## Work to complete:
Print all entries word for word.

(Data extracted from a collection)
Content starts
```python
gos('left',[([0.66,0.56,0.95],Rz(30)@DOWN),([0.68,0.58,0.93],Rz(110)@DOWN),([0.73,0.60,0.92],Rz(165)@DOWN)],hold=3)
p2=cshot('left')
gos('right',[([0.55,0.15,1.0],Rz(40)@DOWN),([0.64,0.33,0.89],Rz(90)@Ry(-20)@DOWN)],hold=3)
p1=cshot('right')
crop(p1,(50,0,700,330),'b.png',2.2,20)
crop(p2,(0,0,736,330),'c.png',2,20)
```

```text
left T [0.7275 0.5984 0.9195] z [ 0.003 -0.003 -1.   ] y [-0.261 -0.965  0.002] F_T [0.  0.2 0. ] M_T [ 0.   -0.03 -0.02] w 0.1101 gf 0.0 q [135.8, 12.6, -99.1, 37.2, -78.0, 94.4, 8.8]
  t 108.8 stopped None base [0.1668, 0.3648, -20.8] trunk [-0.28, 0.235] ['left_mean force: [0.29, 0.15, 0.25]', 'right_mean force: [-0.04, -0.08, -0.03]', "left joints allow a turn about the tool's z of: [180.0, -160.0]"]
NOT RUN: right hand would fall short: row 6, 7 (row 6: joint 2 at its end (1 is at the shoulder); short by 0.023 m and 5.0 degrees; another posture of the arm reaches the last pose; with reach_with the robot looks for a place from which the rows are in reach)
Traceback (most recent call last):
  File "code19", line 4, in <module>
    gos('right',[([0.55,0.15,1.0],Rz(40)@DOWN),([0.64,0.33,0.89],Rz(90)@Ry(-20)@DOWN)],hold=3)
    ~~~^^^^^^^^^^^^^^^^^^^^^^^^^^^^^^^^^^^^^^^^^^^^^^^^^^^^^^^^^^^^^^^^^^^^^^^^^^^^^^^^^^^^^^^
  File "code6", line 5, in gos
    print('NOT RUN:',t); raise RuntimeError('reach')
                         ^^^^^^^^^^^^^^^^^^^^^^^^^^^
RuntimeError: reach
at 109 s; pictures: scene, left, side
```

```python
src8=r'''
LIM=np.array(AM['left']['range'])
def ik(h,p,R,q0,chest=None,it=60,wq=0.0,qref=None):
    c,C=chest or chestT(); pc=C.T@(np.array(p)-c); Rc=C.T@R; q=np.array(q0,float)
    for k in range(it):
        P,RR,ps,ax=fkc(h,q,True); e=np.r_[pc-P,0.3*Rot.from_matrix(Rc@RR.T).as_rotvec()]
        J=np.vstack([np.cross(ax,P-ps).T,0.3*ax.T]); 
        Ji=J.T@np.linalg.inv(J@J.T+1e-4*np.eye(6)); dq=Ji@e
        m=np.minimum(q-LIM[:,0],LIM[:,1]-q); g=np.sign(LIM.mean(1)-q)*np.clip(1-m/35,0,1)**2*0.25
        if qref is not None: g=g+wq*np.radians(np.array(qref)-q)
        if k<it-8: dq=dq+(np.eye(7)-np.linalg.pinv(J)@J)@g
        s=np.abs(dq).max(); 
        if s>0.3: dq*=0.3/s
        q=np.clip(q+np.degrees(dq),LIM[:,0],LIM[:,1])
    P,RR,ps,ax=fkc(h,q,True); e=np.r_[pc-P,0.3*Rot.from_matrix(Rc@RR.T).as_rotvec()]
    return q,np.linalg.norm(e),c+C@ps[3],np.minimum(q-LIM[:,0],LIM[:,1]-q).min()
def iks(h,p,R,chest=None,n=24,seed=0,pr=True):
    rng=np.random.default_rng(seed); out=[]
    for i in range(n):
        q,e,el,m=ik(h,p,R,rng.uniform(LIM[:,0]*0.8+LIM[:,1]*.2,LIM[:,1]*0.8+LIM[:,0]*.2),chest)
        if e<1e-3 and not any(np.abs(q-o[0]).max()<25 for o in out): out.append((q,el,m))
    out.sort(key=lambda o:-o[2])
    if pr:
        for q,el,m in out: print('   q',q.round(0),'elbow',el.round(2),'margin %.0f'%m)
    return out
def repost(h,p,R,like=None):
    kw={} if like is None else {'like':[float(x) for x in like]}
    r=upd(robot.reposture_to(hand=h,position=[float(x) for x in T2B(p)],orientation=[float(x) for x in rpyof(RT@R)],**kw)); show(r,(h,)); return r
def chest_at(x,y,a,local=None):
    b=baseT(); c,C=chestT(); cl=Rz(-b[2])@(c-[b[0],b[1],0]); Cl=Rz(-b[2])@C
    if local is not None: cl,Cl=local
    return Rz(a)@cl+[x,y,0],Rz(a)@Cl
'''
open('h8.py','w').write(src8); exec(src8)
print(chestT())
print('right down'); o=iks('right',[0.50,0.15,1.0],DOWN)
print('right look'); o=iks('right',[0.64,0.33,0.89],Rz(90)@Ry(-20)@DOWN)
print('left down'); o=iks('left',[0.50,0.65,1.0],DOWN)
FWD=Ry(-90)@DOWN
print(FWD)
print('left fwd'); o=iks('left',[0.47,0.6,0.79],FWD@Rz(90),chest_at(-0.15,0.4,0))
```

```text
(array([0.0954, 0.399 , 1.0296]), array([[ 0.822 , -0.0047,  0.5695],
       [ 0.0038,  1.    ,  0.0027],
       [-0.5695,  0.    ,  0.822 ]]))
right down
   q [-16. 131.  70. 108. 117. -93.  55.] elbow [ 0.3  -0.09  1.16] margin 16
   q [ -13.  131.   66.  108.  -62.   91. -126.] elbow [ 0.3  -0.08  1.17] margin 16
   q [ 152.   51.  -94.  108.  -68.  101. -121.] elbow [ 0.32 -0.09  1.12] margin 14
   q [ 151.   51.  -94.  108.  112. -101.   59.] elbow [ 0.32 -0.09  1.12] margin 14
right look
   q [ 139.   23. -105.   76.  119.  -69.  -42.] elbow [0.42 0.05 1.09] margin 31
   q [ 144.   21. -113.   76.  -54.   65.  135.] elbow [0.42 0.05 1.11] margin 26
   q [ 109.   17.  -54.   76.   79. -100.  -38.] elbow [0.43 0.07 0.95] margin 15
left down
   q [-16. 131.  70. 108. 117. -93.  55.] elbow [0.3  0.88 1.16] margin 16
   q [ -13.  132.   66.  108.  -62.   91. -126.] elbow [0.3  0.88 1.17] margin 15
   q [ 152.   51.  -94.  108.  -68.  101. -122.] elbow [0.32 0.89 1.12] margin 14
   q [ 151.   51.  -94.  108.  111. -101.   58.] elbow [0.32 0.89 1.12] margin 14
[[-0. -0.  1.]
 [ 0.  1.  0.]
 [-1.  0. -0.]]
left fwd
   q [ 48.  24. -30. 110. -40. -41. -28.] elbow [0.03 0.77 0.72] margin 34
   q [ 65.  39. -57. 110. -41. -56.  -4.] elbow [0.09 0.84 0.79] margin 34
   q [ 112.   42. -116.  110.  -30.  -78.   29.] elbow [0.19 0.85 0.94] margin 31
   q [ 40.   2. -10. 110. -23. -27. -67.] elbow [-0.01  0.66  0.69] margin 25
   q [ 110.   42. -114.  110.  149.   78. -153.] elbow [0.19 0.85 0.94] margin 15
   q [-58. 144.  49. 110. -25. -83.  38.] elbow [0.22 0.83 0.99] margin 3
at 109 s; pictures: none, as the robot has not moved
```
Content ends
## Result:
```python
gos('left',[([0.66,0.56,0.95],Rz(30)@DOWN),([0.68,0.58,0.93],Rz(110)@DOWN),([0.73,0.60,0.92],Rz(165)@DOWN)],hold=3)
p2=cshot('left')
gos('right',[([0.55,0.15,1.0],Rz(40)@DOWN),([0.64,0.33,0.89],Rz(90)@Ry(-20)@DOWN)],hold=3)
p1=cshot('right')
crop(p1,(50,0,700,330),'b.png',2.2,20)
crop(p2,(0,0,736,330),'c.png',2,20)
```

```text
left T [0.7275 0.5984 0.9195] z [ 0.003 -0.003 -1.   ] y [-0.261 -0.965  0.002] F_T [0.  0.2 0. ] M_T [ 0.   -0.03 -0.02] w 0.1101 gf 0.0 q [135.8, 12.6, -99.1, 37.2, -78.0, 94.4, 8.8]
  t 108.8 stopped None base [0.1668, 0.3648, -20.8] trunk [-0.28, 0.235] ['left_mean force: [0.29, 0.15, 0.25]', 'right_mean force: [-0.04, -0.08, -0.03]', "left joints allow a turn about the tool's z of: [180.0, -160.0]"]
NOT RUN: right hand would fall short: row 6, 7 (row 6: joint 2 at its end (1 is at the shoulder); short by 0.023 m and 5.0 degrees; another posture of the arm reaches the last pose; with reach_with the robot looks for a place from which the rows are in reach)
Traceback (most recent call last):
  File "code19", line 4, in <module>
    gos('right',[([0.55,0.15,1.0],Rz(40)@DOWN),([0.64,0.33,0.89],Rz(90)@Ry(-20)@DOWN)],hold=3)
    ~~~^^^^^^^^^^^^^^^^^^^^^^^^^^^^^^^^^^^^^^^^^^^^^^^^^^^^^^^^^^^^^^^^^^^^^^^^^^^^^^^^^^^^^^^
  File "code6", line 5, in gos
    print('NOT RUN:',t); raise RuntimeError('reach')
                         ^^^^^^^^^^^^^^^^^^^^^^^^^^^
RuntimeError: reach
at 109 s; pictures: scene, left, side
```

```python
src8=r'''
LIM=np.array(AM['left']['range'])
def ik(h,p,R,q0,chest=None,it=60,wq=0.0,qref=None):
    c,C=chest or chestT(); pc=C.T@(np.array(p)-c); Rc=C.T@R; q=np.array(q0,float)
    for k in range(it):
        P,RR,ps,ax=fkc(h,q,True); e=np.r_[pc-P,0.3*Rot.from_matrix(Rc@RR.T).as_rotvec()]
        J=np.vstack([np.cross(ax,P-ps).T,0.3*ax.T]); 
        Ji=J.T@np.linalg.inv(J@J.T+1e-4*np.eye(6)); dq=Ji@e
        m=np.minimum(q-LIM[:,0],LIM[:,1]-q); g=np.sign(LIM.mean(1)-q)*np.clip(1-m/35,0,1)**2*0.25
        if qref is not None: g=g+wq*np.radians(np.array(qref)-q)
        if k<it-8: dq=dq+(np.eye(7)-np.linalg.pinv(J)@J)@g
        s=np.abs(dq).max(); 
        if s>0.3: dq*=0.3/s
        q=np.clip(q+np.degrees(dq),LIM[:,0],LIM[:,1])
    P,RR,ps,ax=fkc(h,q,True); e=np.r_[pc-P,0.3*Rot.from_matrix(Rc@RR.T).as_rotvec()]
    return q,np.linalg.norm(e),c+C@ps[3],np.minimum(q-LIM[:,0],LIM[:,1]-q).min()
def iks(h,p,R,chest=None,n=24,seed=0,pr=True):
    rng=np.random.default_rng(seed); out=[]
    for i in range(n):
        q,e,el,m=ik(h,p,R,rng.uniform(LIM[:,0]*0.8+LIM[:,1]*.2,LIM[:,1]*0.8+LIM[:,0]*.2),chest)
        if e<1e-3 and not any(np.abs(q-o[0]).max()<25 for o in out): out.append((q,el,m))
    out.sort(key=lambda o:-o[2])
    if pr:
        for q,el,m in out: print('   q',q.round(0),'elbow',el.round(2),'margin %.0f'%m)
    return out
def repost(h,p,R,like=None):
    kw={} if like is None else {'like':[float(x) for x in like]}
    r=upd(robot.reposture_to(hand=h,position=[float(x) for x in T2B(p)],orientation=[float(x) for x in rpyof(RT@R)],**kw)); show(r,(h,)); return r
def chest_at(x,y,a,local=None):
    b=baseT(); c,C=chestT(); cl=Rz(-b[2])@(c-[b[0],b[1],0]); Cl=Rz(-b[2])@C
    if local is not None: cl,Cl=local
    return Rz(a)@cl+[x,y,0],Rz(a)@Cl
'''
open('h8.py','w').write(src8); exec(src8)
print(chestT())
print('right down'); o=iks('right',[0.50,0.15,1.0],DOWN)
print('right look'); o=iks('right',[0.64,0.33,0.89],Rz(90)@Ry(-20)@DOWN)
print('left down'); o=iks('left',[0.50,0.65,1.0],DOWN)
FWD=Ry(-90)@DOWN
print(FWD)
print('left fwd'); o=iks('left',[0.47,0.6,0.79],FWD@Rz(90),chest_at(-0.15,0.4,0))
```

```text
(array([0.0954, 0.399 , 1.0296]), array([[ 0.822 , -0.0047,  0.5695],
       [ 0.0038,  1.    ,  0.0027],
       [-0.5695,  0.    ,  0.822 ]]))
right down
   q [-16. 131.  70. 108. 117. -93.  55.] elbow [ 0.3  -0.09  1.16] margin 16
   q [ -13.  131.   66.  108.  -62.   91. -126.] elbow [ 0.3  -0.08  1.17] margin 16
   q [ 152.   51.  -94.  108.  -68.  101. -121.] elbow [ 0.32 -0.09  1.12] margin 14
   q [ 151.   51.  -94.  108.  112. -101.   59.] elbow [ 0.32 -0.09  1.12] margin 14
right look
   q [ 139.   23. -105.   76.  119.  -69.  -42.] elbow [0.42 0.05 1.09] margin 31
   q [ 144.   21. -113.   76.  -54.   65.  135.] elbow [0.42 0.05 1.11] margin 26
   q [ 109.   17.  -54.   76.   79. -100.  -38.] elbow [0.43 0.07 0.95] margin 15
left down
   q [-16. 131.  70. 108. 117. -93.  55.] elbow [0.3  0.88 1.16] margin 16
   q [ -13.  132.   66.  108.  -62.   91. -126.] elbow [0.3  0.88 1.17] margin 15
   q [ 152.   51.  -94.  108.  -68.  101. -122.] elbow [0.32 0.89 1.12] margin 14
   q [ 151.   51.  -94.  108.  111. -101.   58.] elbow [0.32 0.89 1.12] margin 14
[[-0. -0.  1.]
 [ 0.  1.  0.]
 [-1.  0. -0.]]
left fwd
   q [ 48.  24. -30. 110. -40. -41. -28.] elbow [0.03 0.77 0.72] margin 34
   q [ 65.  39. -57. 110. -41. -56.  -4.] elbow [0.09 0.84 0.79] margin 34
   q [ 112.   42. -116.  110.  -30.  -78.   29.] elbow [0.19 0.85 0.94] margin 31
   q [ 40.   2. -10. 110. -23. -27. -67.] elbow [-0.01  0.66  0.69] margin 25
   q [ 110.   42. -114.  110.  149.   78. -153.] elbow [0.19 0.85 0.94] margin 15
   q [-58. 144.  49. 110. -25. -83.  38.] elbow [0.22 0.83 0.99] margin 3
at 109 s; pictures: none, as the robot has not moved
```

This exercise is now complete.